The old is dying — can the new be born?
Is the current chaos the precursor to structural change?

For those of us who relish politics it is great times to be alive. This is what it must have felt like to live through the 1920s and 30s — a pervasive feeling that we are living through existential crises, that the stakes are high, that it matters what happens next, not just for ourselves or our immediates, but for the planet, humanity and life itself.
What we see on the theatre stage is stranger than fiction. The tragi-comedy which has produced the Trump-Johnson axis looms large in direct opposition to the reality most people face. Many of us turn away in disgust, rejecting the orgy of greed and destruction our leaders are bent on promoting. Others have convinced themselves that they want this — a cut-throat survival of the fittest, where only the strong survive. Society is rejected as a snowflake’s utopia belonging to the realm of dangerous dreaming and reckless spending. In that world we are encouraged to fear those calling on us to rethink our priorities so we can create something slightly more positive.
Greta becomes a naïve, angry, hypocritical kid who refuses to go to school and has never learnt proper manners. A surprising number of people are so confused that they cannot but imagine this must all be a conspiracy. There is no global warming. Impossible, that a 16-year-old autistic girl could act independently. She must be controlled by a great puppet-master, preferably a Jewish billionaire who is also behind the global migration crisis. They have lost hope altogether and are lost in the dark crevices of the internet, unable to escape, hating the world and distrusting everything humanity brings forth.
Being a historian, studying change in human societies over time, one of my favourite quotes of all time comes from Antonio Gramsci, the brilliant Italian revolutionary, who wrote most of his works in Mussolini’s prisons where he died eventually in 1937, just before the fury of World War 2 was unleashed upon the world.
He said: “The crisis consists precisely in the fact that the old is dying and the new cannot be born; in this interregnum a great variety of morbid symptoms appear.”
Let us look at this quote for a while. Is ‘the old’ dying?

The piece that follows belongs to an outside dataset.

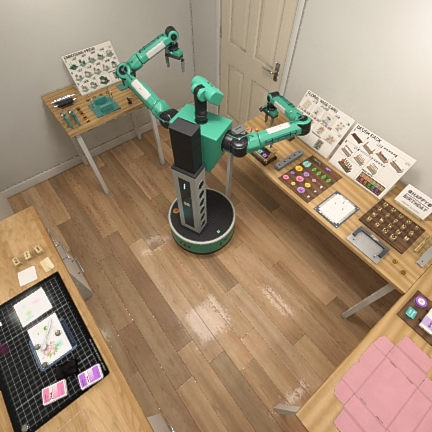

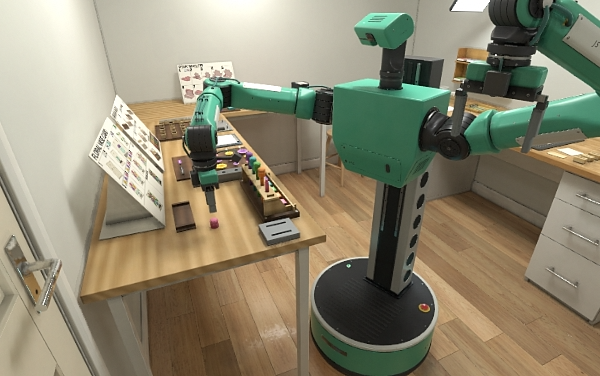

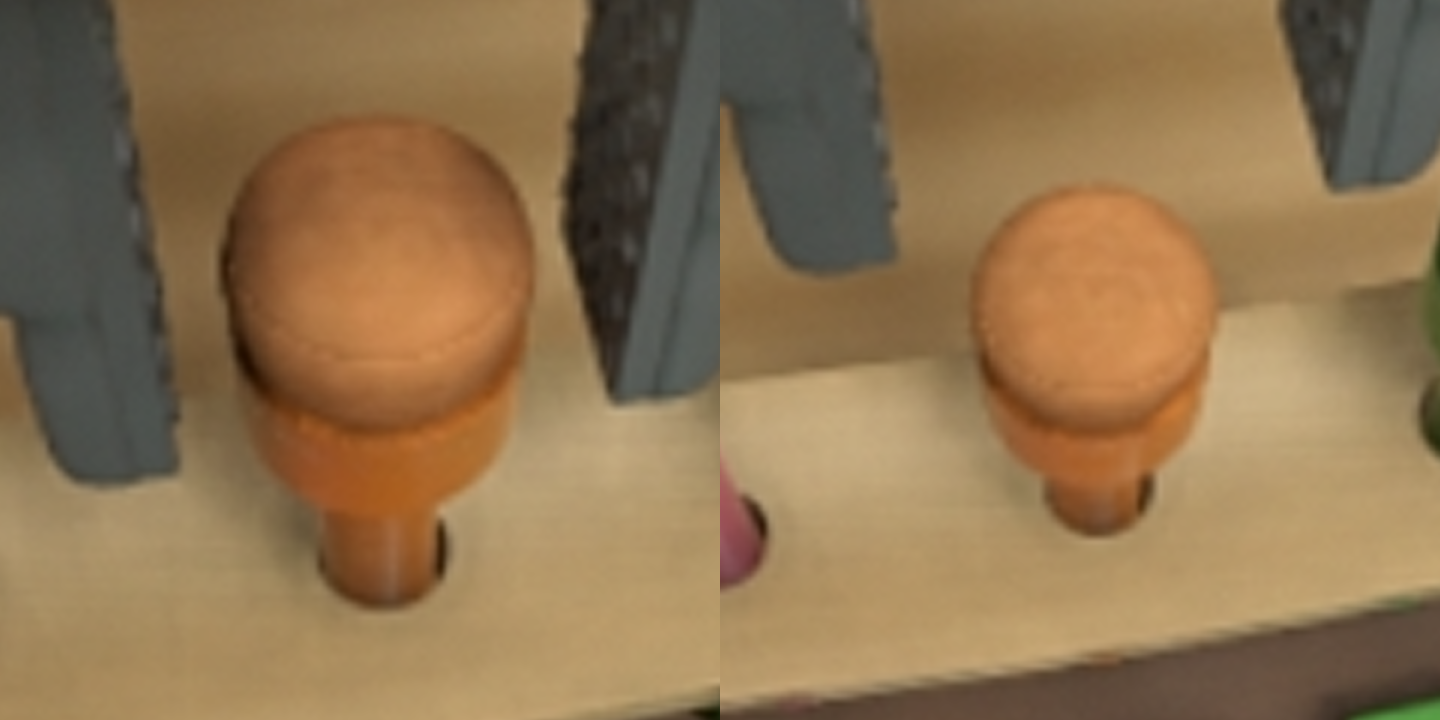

I believe it is and we can take this both literally and as a metaphor. The generation that rebuilt our societies after WW2 will soon be dead. They represent our memories of societies which were more inclusive and less unequal. They believed in progress and passed this conviction on to us. They also oversaw the transition to the world we live in today — a world of escalating inequality and runaway climate change. The silent take-over of big corporations that prey on people and planet must be undone. But our leaders are so invested in this model that they now insist that ‘business as usual’ must continue.
The old is dying and must die.
The new has been cast — an embryo at the depth of our society. Or a tumour, steadily growing, until it bursts through the skin that covers it and keeps it contained. It has inherited the stubborn belief in progress, but knows that it must be redefined. It fights to shake off the legacy of the twentieth century, which is indeed a terrifying one. Can we rid ourselves of genocide, world war, nuclear weapons and the ecocide associated with unbridled capitalism?
Can the new be born?
It probably can, but we have to deal with these morbid symptoms Gramsci saw so clearly: the denial or our leaders who reassure us; the fear of the other, which has returned with so much clout, amongst the uncertainties so many of us feel; the threats of war; the hatred; the conspiracy theories; the runaway consumerism; the mass extinction.
We are in the interregnum between the dying of the old society and the birth pangs of a new one. Morbid symptoms rush at us from every angle. Their faces are strangely familiar but yet so puzzling. The Trumps, Johnsons, Bolsonaros and Salvinis are morbid at best. Their ascendancy cannot but herald the beginnings of the long awaited new.